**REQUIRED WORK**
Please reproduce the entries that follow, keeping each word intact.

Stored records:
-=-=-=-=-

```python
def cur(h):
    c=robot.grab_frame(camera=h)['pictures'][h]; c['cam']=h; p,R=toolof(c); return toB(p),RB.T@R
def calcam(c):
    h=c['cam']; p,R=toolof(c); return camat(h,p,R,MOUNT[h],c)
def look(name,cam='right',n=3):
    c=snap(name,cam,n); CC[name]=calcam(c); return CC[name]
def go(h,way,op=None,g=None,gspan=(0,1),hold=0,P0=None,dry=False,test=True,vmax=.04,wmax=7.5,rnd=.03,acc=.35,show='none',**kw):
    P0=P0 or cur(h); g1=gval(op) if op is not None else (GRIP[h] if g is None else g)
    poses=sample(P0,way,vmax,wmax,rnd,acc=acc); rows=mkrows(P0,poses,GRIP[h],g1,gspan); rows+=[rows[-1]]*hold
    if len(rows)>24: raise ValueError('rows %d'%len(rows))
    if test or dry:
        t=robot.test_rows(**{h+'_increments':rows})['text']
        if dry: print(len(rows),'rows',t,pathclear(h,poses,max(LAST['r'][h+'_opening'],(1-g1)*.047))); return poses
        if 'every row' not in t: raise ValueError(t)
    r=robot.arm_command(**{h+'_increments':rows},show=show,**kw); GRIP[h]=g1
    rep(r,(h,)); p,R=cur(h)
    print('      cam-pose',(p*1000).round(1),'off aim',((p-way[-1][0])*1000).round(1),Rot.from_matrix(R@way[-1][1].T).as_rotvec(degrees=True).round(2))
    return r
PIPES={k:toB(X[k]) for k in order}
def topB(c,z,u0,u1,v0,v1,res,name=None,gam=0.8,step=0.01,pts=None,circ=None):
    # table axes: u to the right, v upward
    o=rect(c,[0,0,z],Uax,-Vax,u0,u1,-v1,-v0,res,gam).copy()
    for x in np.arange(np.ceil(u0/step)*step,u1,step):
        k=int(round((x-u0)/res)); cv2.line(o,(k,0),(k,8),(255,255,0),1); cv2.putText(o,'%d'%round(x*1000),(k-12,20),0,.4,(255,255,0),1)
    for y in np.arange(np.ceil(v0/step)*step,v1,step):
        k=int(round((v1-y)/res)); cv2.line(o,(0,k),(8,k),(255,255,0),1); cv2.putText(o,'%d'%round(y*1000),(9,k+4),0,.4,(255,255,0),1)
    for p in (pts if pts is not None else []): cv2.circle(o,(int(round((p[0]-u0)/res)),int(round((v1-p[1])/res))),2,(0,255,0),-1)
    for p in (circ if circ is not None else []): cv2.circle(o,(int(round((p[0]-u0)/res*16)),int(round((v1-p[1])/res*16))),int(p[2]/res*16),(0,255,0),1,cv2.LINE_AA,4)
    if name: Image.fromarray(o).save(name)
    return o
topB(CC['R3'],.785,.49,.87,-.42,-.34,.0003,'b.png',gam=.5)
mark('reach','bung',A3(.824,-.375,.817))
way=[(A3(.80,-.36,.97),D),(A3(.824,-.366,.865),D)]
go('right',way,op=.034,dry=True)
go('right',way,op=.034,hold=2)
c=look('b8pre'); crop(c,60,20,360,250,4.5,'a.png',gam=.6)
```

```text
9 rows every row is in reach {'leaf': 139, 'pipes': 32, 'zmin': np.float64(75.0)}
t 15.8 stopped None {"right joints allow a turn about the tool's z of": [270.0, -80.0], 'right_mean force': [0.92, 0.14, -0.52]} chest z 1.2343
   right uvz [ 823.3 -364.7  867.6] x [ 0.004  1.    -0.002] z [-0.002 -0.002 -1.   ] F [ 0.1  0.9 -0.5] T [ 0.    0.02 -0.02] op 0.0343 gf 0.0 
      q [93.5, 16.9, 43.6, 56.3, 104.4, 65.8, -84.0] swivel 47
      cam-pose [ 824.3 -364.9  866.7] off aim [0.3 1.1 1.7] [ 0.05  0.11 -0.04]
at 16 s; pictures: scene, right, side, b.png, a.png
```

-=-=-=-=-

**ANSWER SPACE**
```python
def cur(h):
    c=robot.grab_frame(camera=h)['pictures'][h]; c['cam']=h; p,R=toolof(c); return toB(p),RB.T@R
def calcam(c):
    h=c['cam']; p,R=toolof(c); return camat(h,p,R,MOUNT[h],c)
def look(name,cam='right',n=3):
    c=snap(name,cam,n); CC[name]=calcam(c); return CC[name]
def go(h,way,op=None,g=None,gspan=(0,1),hold=0,P0=None,dry=False,test=True,vmax=.04,wmax=7.5,rnd=.03,acc=.35,show='none',**kw):
    P0=P0 or cur(h); g1=gval(op) if op is not None else (GRIP[h] if g is None else g)
    poses=sample(P0,way,vmax,wmax,rnd,acc=acc); rows=mkrows(P0,poses,GRIP[h],g1,gspan); rows+=[rows[-1]]*hold
    if len(rows)>24: raise ValueError('rows %d'%len(rows))
    if test or dry:
        t=robot.test_rows(**{h+'_increments':rows})['text']
        if dry: print(len(rows),'rows',t,pathclear(h,poses,max(LAST['r'][h+'_opening'],(1-g1)*.047))); return poses
        if 'every row' not in t: raise ValueError(t)
    r=robot.arm_command(**{h+'_increments':rows},show=show,**kw); GRIP[h]=g1
    rep(r,(h,)); p,R=cur(h)
    print('      cam-pose',(p*1000).round(1),'off aim',((p-way[-1][0])*1000).round(1),Rot.from_matrix(R@way[-1][1].T).as_rotvec(degrees=True).round(2))
    return r
PIPES={k:toB(X[k]) for k in order}
def topB(c,z,u0,u1,v0,v1,res,name=None,gam=0.8,step=0.01,pts=None,circ=None):
    # table axes: u to the right, v upward
    o=rect(c,[0,0,z],Uax,-Vax,u0,u1,-v1,-v0,res,gam).copy()
    for x in np.arange(np.ceil(u0/step)*step,u1,step):
        k=int(round((x-u0)/res)); cv2.line(o,(k,0),(k,8),(255,255,0),1); cv2.putText(o,'%d'%round(x*1000),(k-12,20),0,.4,(255,255,0),1)
    for y in np.arange(np.ceil(v0/step)*step,v1,step):
        k=int(round((v1-y)/res)); cv2.line(o,(0,k),(8,k),(255,255,0),1); cv2.putText(o,'%d'%round(y*1000),(9,k+4),0,.4,(255,255,0),1)
    for p in (pts if pts is not None else []): cv2.circle(o,(int(round((p[0]-u0)/res)),int(round((v1-p[1])/res))),2,(0,255,0),-1)
    for p in (circ if circ is not None else []): cv2.circle(o,(int(round((p[0]-u0)/res*16)),int(round((v1-p[1])/res*16))),int(p[2]/res*16),(0,255,0),1,cv2.LINE_AA,4)
    if name: Image.fromarray(o).save(name)
    return o
topB(CC['R3'],.785,.49,.87,-.42,-.34,.0003,'b.png',gam=.5)
mark('reach','bung',A3(.824,-.375,.817))
way=[(A3(.80,-.36,.97),D),(A3(.824,-.366,.865),D)]
go('right',way,op=.034,dry=True)
go('right',way,op=.034,hold=2)
c=look('b8pre'); crop(c,60,20,360,250,4.5,'a.png',gam=.6)
```

```text
9 rows every row is in reach {'leaf': 139, 'pipes': 32, 'zmin': np.float64(75.0)}
t 15.8 stopped None {"right joints allow a turn about the tool's z of": [270.0, -80.0], 'right_mean force': [0.92, 0.14, -0.52]} chest z 1.2343
   right uvz [ 823.3 -364.7  867.6] x [ 0.004  1.    -0.002] z [-0.002 -0.002 -1.   ] F [ 0.1  0.9 -0.5] T [ 0.    0.02 -0.02] op 0.0343 gf 0.0 
      q [93.5, 16.9, 43.6, 56.3, 104.4, 65.8, -84.0] swivel 47
      cam-pose [ 824.3 -364.9  866.7] off aim [0.3 1.1 1.7] [ 0.05  0.11 -0.04]
at 16 s; pictures: scene, right, side, b.png, a.png
```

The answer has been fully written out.